Ini adalah kisah cinta pria berkebangsaan Korea dan gadis berdarah Indonesia.
Waktu SMA, Ha joon tidak setampan sekarang. Pria itu gemuk dan selalu memakai kacamata tebal kemana-mana. Ha joon sangat menyukai Rubi, gadis populer di sekolahnya.
Namun suatu hari Ha joon mendengar Rubi menghina dan mengolok-oloknya di depan teman-teman kelas mereka. Rasa suka Ha joon berubah menjadi benci. Ia pun memutuskan pindah ke kampung halamannya di Seoul.

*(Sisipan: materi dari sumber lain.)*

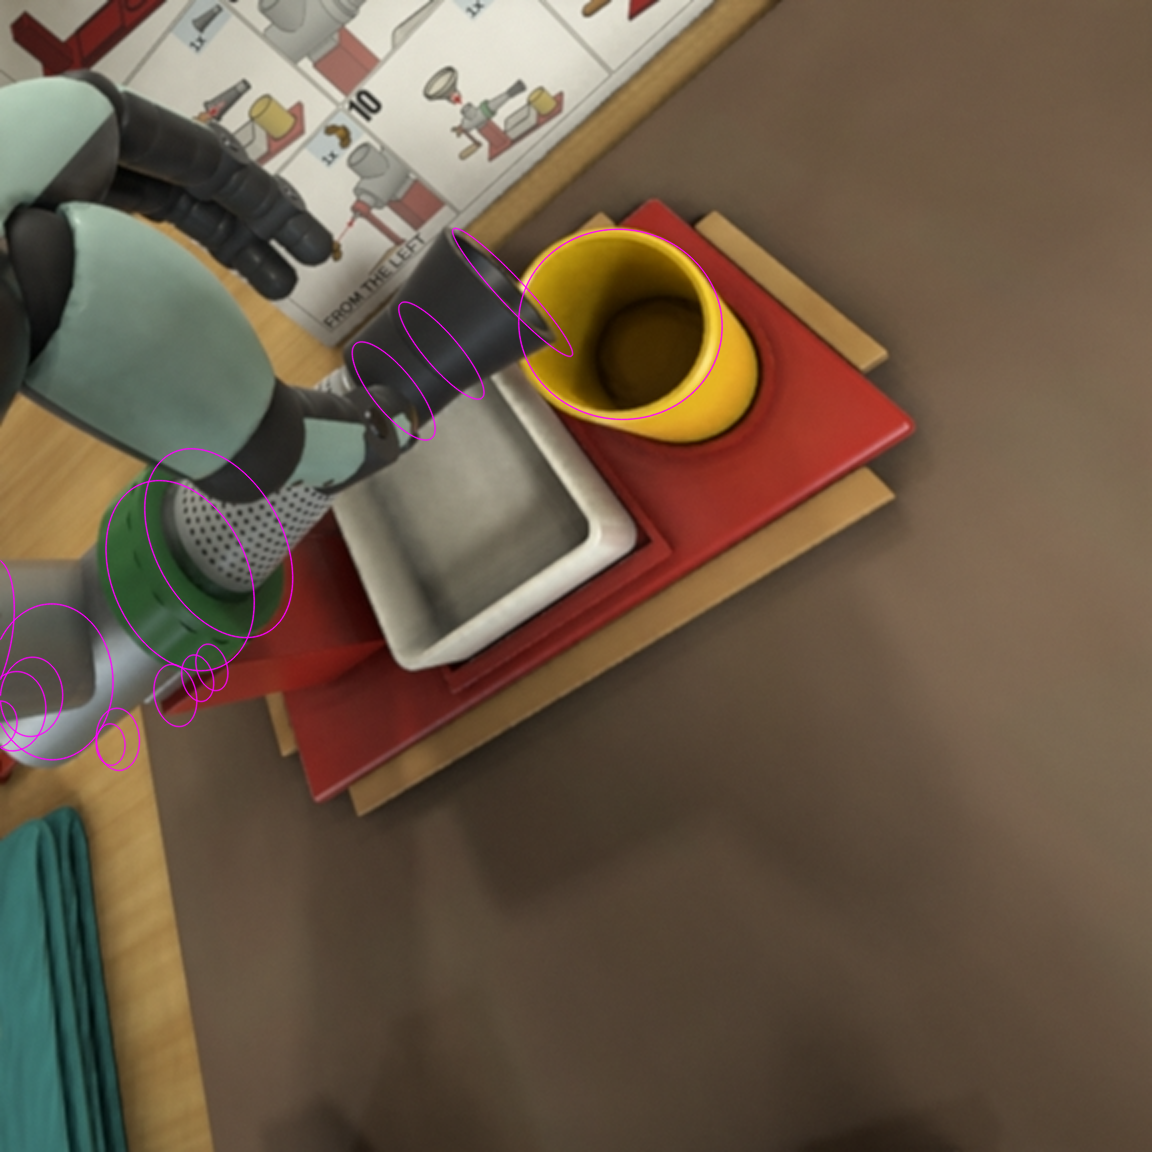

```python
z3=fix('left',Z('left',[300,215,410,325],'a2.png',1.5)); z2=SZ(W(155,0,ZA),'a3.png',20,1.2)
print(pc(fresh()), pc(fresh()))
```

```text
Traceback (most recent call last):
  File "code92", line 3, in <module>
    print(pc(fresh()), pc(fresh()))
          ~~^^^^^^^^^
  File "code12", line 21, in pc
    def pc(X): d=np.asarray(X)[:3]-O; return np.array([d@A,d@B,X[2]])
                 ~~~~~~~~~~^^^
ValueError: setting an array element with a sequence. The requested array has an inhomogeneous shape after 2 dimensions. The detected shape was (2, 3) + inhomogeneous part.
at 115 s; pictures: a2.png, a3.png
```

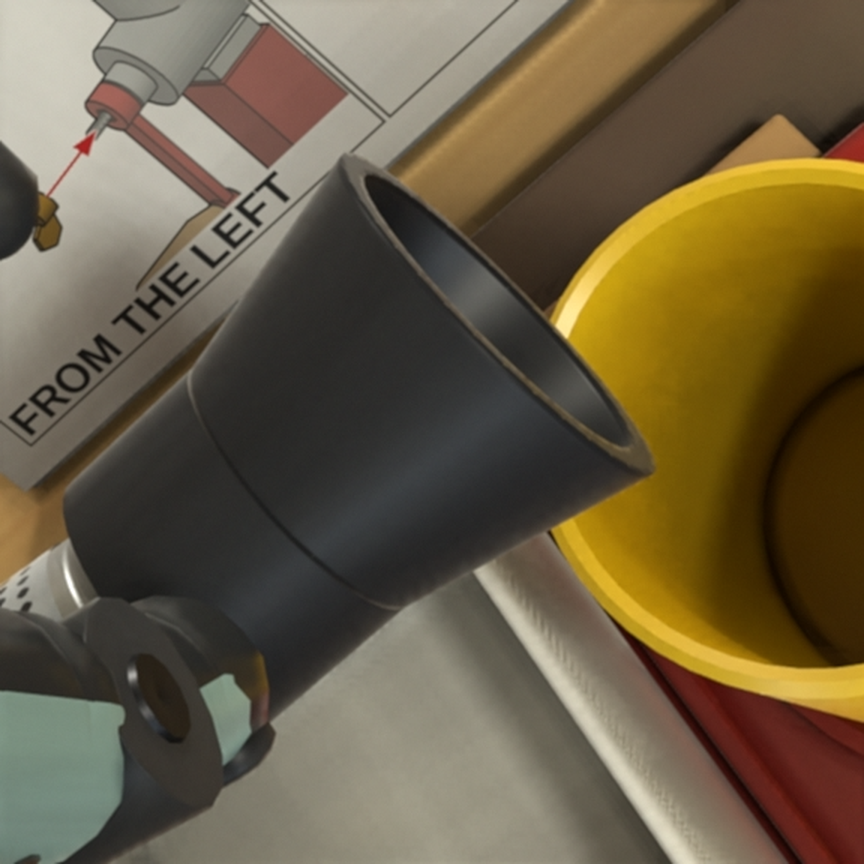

Beberapa tahun kemudian, Rubi dan Ha joon bertemu lagi di sebuah pesta pernikahan. Ha joon sempat kaget melihat Rubi yang berada di Korea, namun rasa dendamnya sangat besar hingga ia berulang kali menyakiti perasaan Ruby.
Tapi, akankah Ha joon terus membenci Ruby? Mulutnya berkata iya, namun tiap kali gadis itu tidak ada didepan matanya, ia selalu memikirkannya.

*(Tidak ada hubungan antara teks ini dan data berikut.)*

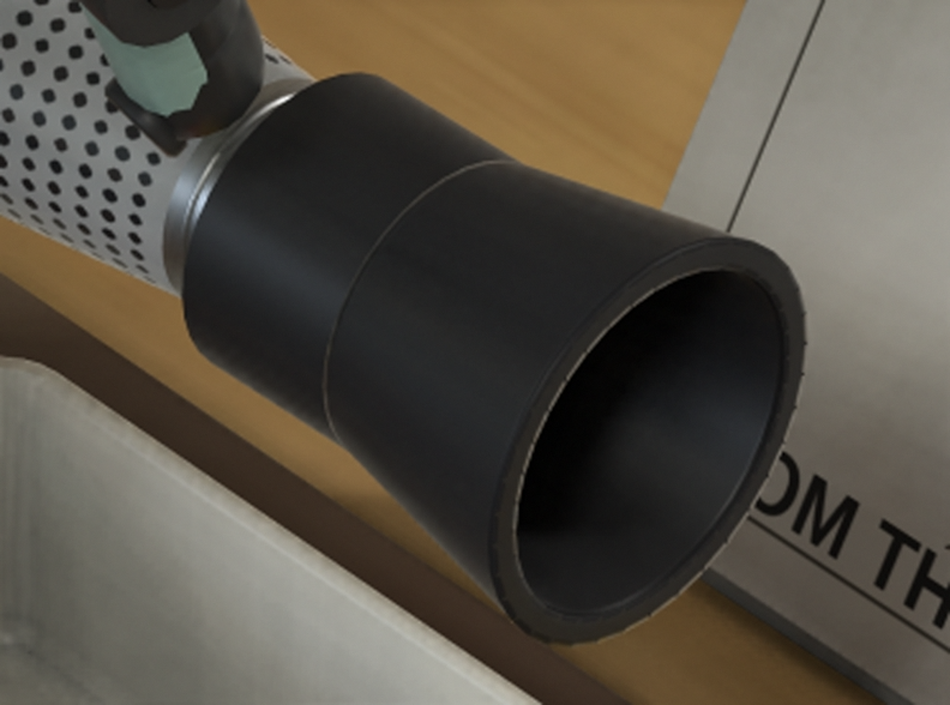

Karya ini diterbitkan atas izin NovelToon Mae_jer, isi konten hanyalah pandangan pribadi pembuatnya, tidak mewakili NovelToon sendiri
Penenang?
Di balik kaca mobil yang melaju cepat, Ha Joon menatap jalanan kosong dengan sorot mata gelap. Tangannya masih memegang erat kemudi, meski hatinya tak bisa tenang. Ia seharusnya merasa puas.
Satu langkah dalam rencananya sudah terlaksana. Ia telah menyatakan pertunangan palsu itu di depan seluruh keluarganya, dan Ruby tidak menolak. Tentu saja ia yakin gadis itu sedang berakting kasihan di depannya. Dalam hatinya pasti gadis itu puas, karena Ha joon menerima perjodohan itu. Tapi Ha joon tidak akan membiarkannya bahagia, ia akan membalas semua perbuatan gadis itu terhadapnya dulu.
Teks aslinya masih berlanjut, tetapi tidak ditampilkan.